Al poco tiempo, se supo en Toledo que Sancho había muerto en el cerco de Zamora, y don Alfonso pidió a Al-Mammún que le otorgara la libertad, cosa que hizo el moro inmediatamente. Tal vez pueda resultar sorprendente que aquel moro liberara a su prisionero y más cuando iba a ser coronado rey, pero quien así lo entienda no sabe cuáles eran las leyes de la caballería: más honor era para Al-Mammún darle la libertad a don Alfonso, que matarlo allí mismo y evitar la lucha en batalla abierta. Ningún caballero haría cosa semejante. De modo que el sarraceno le entregó cuatro caballos y dos sirvientes y dejó que don Alfonso regresara a su patria.
Después, el desterrado fue coronado rey con el nombre de Alfonso VI y, tras el memorable suceso de la Jura de Santa Gadea, prosiguió con la Reconquista.

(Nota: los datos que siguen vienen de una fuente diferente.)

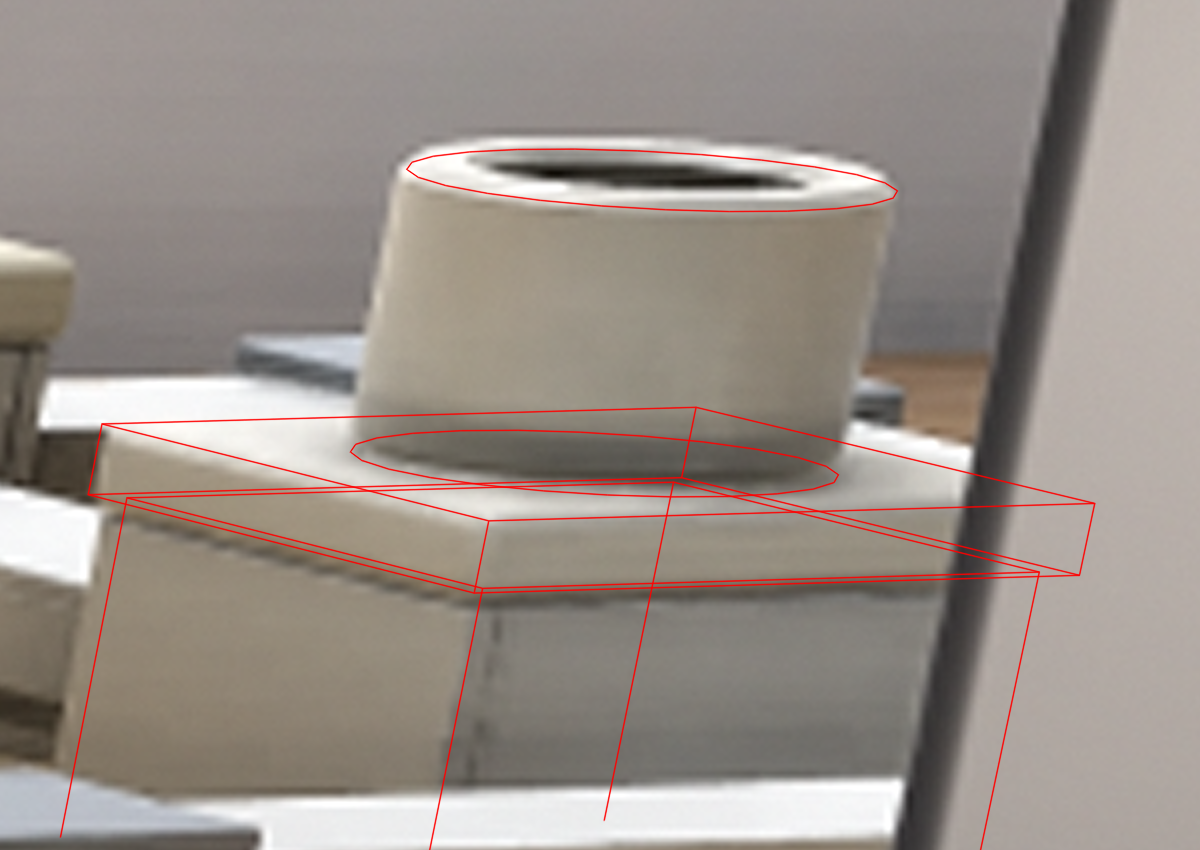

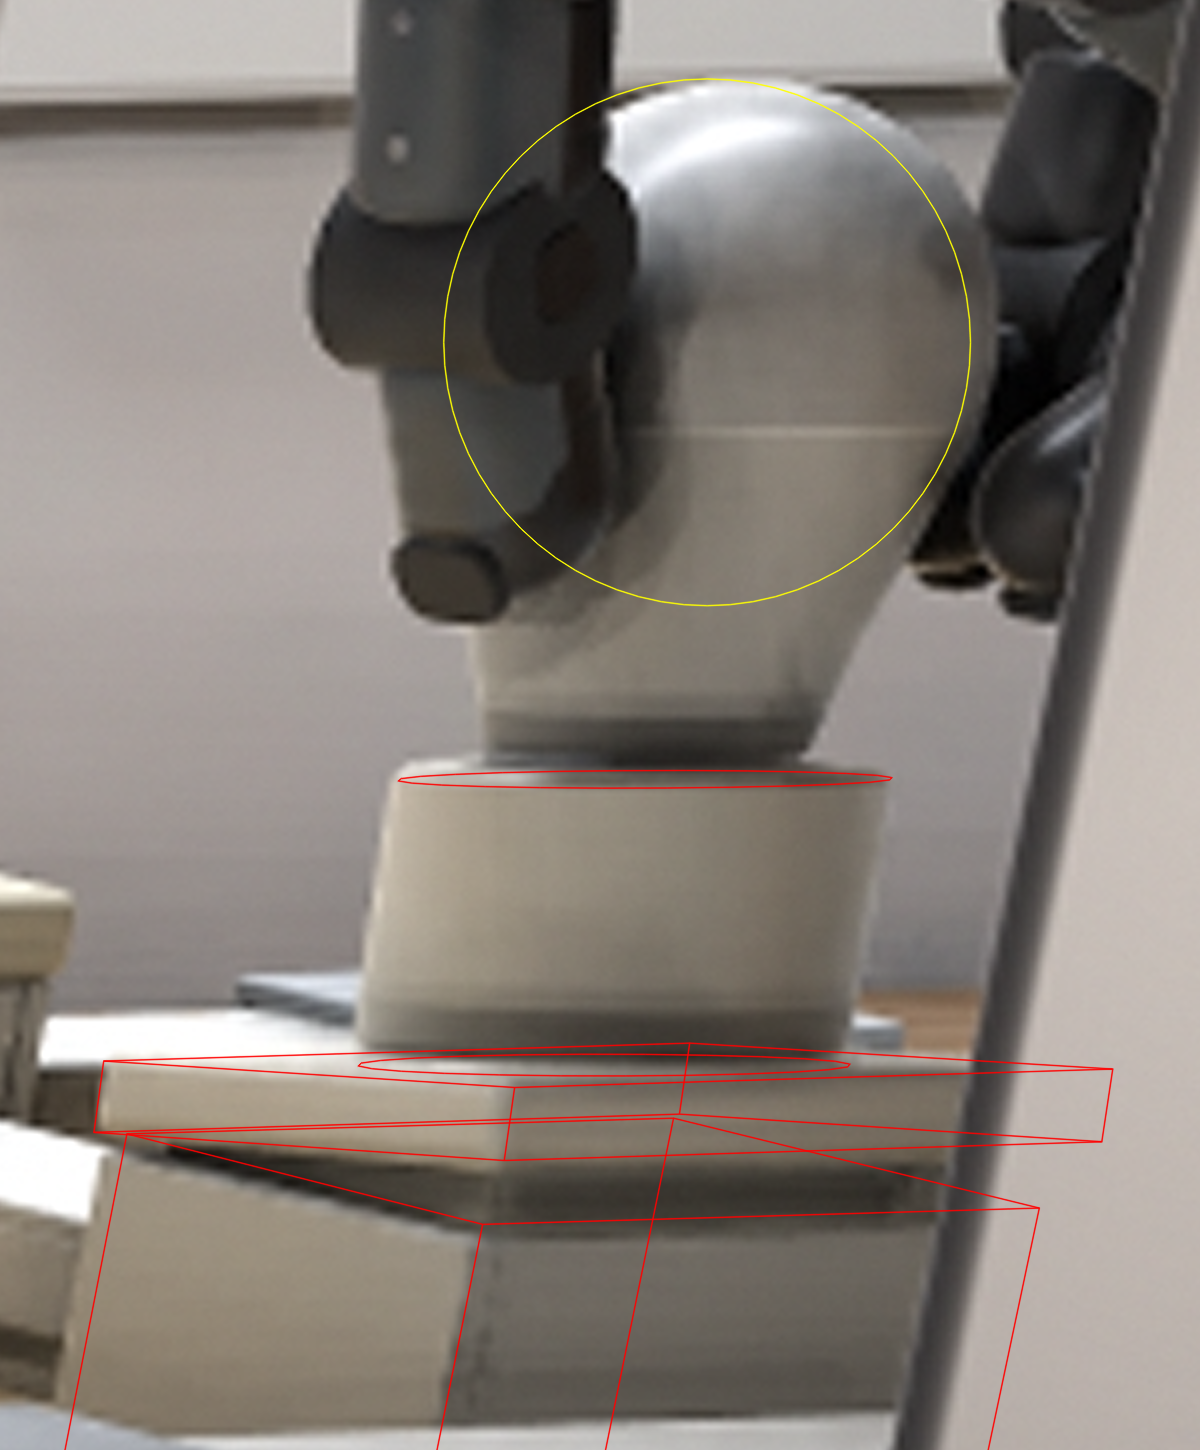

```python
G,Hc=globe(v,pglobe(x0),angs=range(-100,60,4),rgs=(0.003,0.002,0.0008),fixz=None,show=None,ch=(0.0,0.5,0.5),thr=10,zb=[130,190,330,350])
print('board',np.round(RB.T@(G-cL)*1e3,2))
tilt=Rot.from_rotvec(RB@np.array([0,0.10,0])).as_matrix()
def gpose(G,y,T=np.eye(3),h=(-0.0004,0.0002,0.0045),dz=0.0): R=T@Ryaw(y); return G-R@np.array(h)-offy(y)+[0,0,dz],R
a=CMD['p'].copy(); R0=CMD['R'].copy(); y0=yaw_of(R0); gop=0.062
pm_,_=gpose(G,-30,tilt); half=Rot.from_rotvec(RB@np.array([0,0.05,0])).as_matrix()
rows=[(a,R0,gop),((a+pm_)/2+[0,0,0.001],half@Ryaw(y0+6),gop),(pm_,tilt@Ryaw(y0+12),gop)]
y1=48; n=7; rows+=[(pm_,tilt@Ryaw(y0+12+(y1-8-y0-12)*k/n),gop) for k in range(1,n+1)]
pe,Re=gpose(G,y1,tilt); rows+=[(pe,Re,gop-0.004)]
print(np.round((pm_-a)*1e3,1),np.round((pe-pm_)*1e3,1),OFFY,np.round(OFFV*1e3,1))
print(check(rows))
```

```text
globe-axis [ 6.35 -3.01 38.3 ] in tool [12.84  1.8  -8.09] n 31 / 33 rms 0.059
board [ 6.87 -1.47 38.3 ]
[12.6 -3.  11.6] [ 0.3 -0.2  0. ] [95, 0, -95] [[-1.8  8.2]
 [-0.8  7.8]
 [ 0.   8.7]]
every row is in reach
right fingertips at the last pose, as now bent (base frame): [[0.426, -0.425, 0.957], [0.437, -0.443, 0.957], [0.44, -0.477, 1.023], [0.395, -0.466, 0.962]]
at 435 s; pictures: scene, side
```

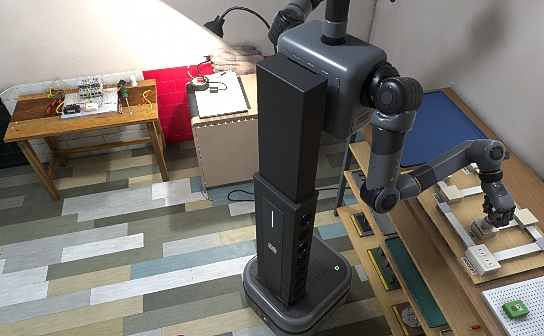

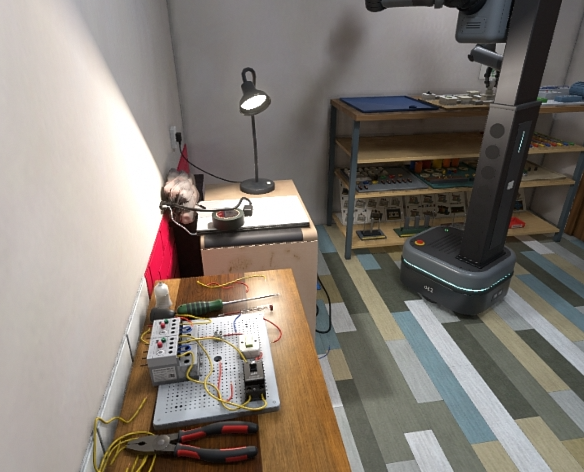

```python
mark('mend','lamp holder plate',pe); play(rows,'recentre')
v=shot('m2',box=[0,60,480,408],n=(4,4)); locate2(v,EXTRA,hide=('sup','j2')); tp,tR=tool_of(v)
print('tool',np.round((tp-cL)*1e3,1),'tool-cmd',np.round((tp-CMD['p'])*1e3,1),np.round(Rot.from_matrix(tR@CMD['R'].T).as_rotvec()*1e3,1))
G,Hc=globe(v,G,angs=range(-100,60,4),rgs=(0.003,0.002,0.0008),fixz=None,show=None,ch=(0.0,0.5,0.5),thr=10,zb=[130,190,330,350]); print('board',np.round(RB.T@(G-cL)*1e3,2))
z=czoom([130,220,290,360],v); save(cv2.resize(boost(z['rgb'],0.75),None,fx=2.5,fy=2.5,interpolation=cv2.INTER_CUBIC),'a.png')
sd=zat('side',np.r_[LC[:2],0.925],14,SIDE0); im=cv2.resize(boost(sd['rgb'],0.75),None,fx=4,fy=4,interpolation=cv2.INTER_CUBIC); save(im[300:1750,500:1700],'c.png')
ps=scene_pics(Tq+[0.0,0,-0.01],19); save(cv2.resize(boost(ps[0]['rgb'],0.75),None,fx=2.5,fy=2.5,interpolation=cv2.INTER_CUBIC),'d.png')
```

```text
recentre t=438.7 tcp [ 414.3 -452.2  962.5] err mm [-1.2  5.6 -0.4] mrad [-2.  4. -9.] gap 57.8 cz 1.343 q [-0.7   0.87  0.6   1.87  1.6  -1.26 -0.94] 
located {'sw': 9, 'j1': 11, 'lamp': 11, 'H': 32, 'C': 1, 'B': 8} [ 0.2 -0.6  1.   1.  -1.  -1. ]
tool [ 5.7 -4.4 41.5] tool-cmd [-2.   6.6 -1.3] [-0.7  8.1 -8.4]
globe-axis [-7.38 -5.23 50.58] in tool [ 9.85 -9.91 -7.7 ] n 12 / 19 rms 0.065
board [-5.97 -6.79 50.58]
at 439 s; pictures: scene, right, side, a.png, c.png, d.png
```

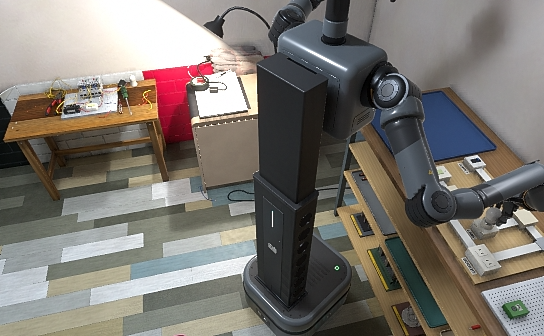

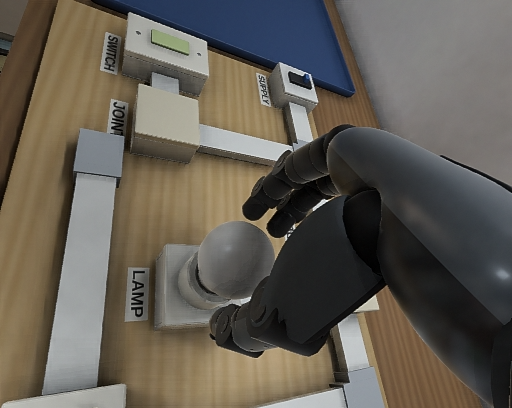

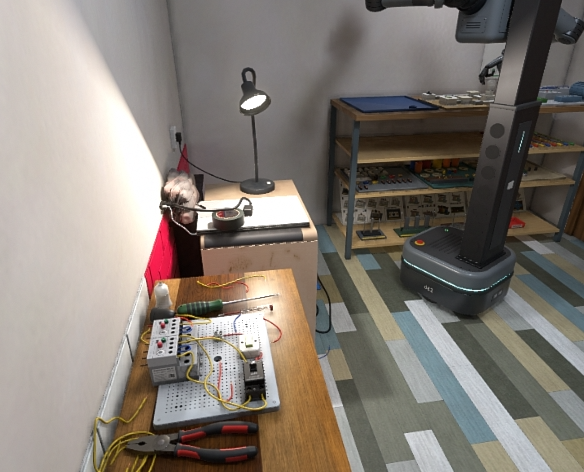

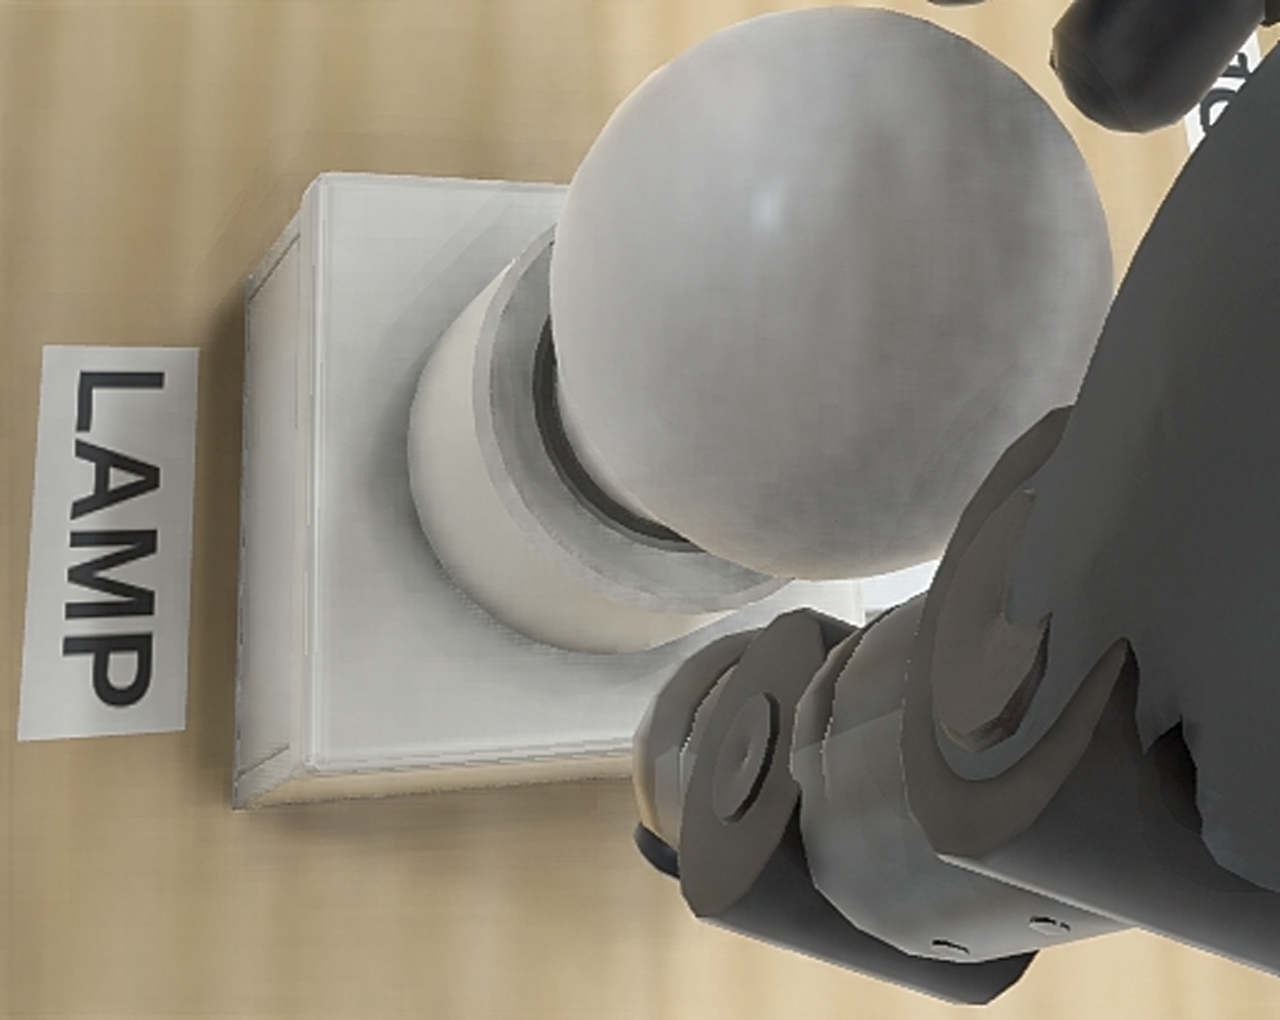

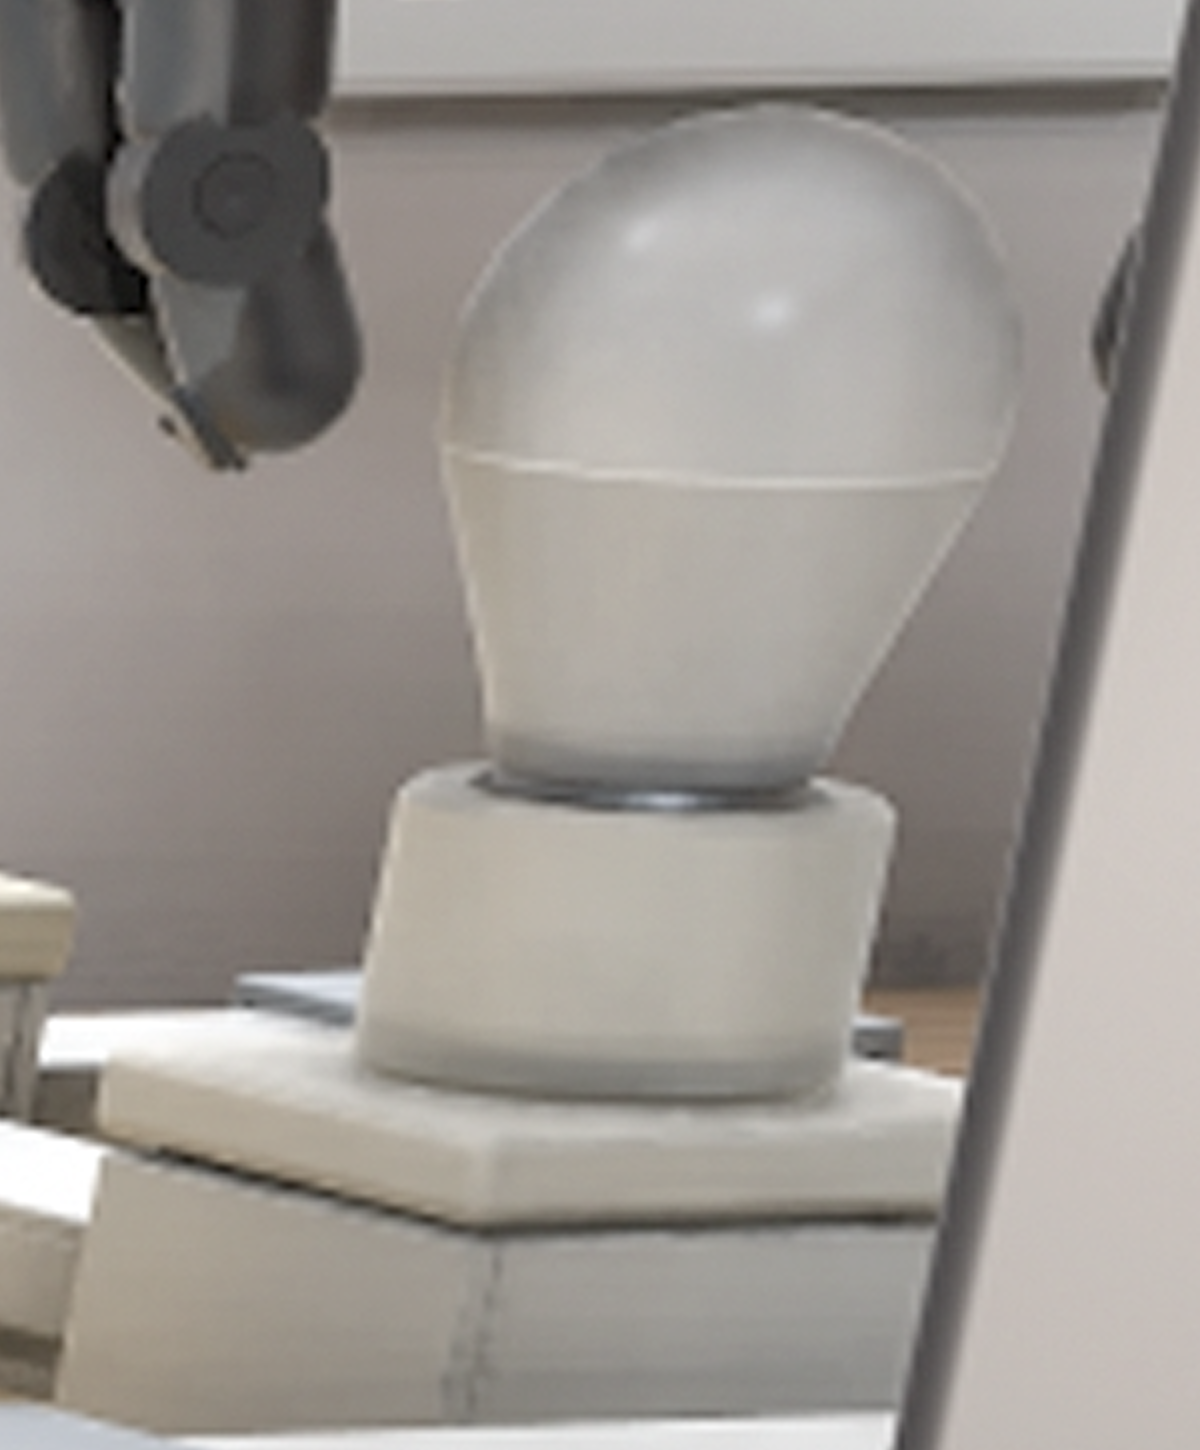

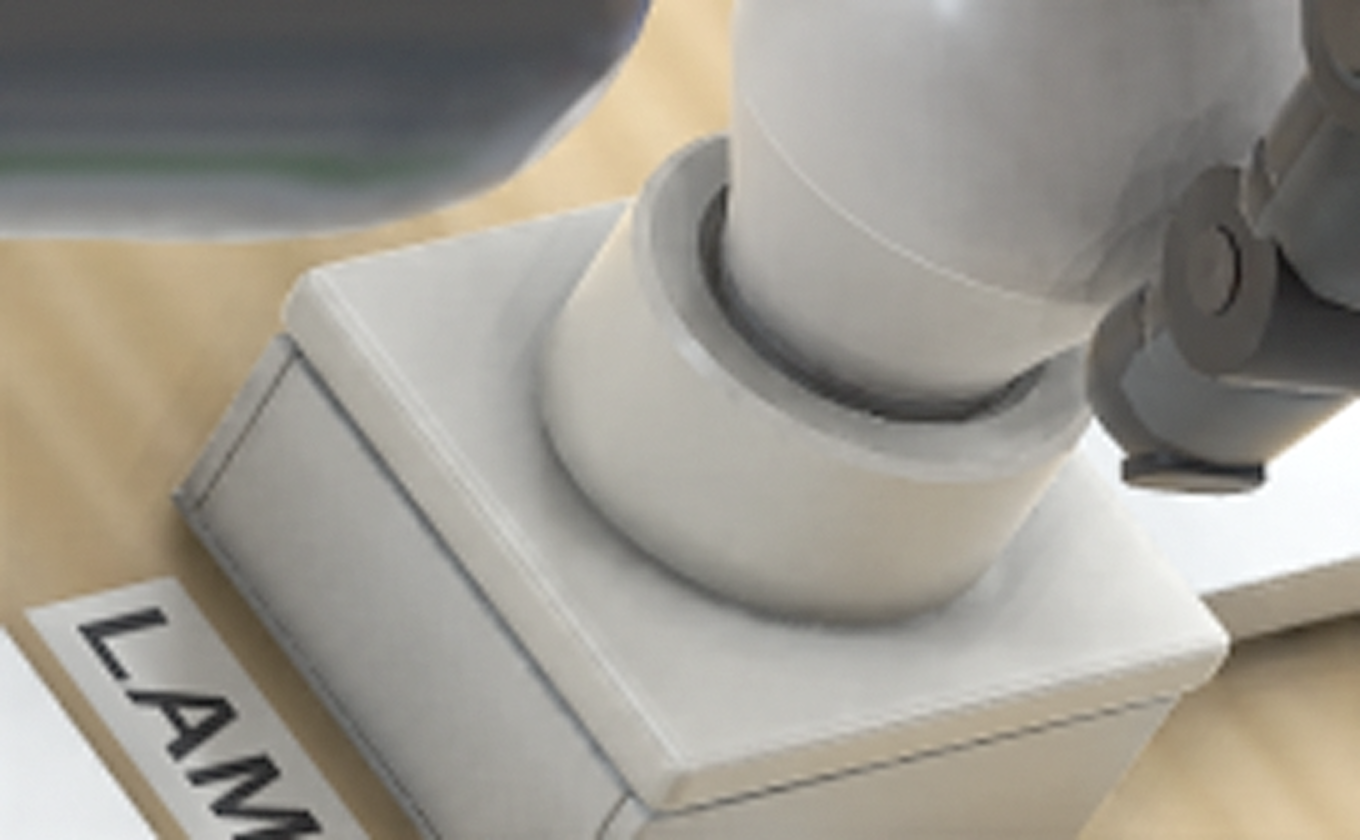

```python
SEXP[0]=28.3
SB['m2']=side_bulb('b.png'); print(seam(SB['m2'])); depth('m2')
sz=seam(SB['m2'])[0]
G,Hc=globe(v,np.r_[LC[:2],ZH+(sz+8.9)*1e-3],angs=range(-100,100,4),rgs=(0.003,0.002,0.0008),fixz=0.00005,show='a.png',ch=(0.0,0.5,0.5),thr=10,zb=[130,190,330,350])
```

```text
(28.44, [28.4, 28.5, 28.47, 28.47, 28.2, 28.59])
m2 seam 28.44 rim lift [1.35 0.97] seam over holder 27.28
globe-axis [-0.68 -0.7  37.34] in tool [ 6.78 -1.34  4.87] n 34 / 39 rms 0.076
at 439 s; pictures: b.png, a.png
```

No olvidó don Alfonso cuanto había escuchado tras aquella celosía, y mirando la herida de su mano recordaba todos los detalles de la defensa de Toledo. Por esta razón, el rey conocía todos los entresijos de la fortificación y la disposición de las tropas moras en la ciudad. Al cabo de poco tiempo, en el año 1085, el rey de la mano horadada entraba en Toledo, dando nuevas glorias a Castilla y León.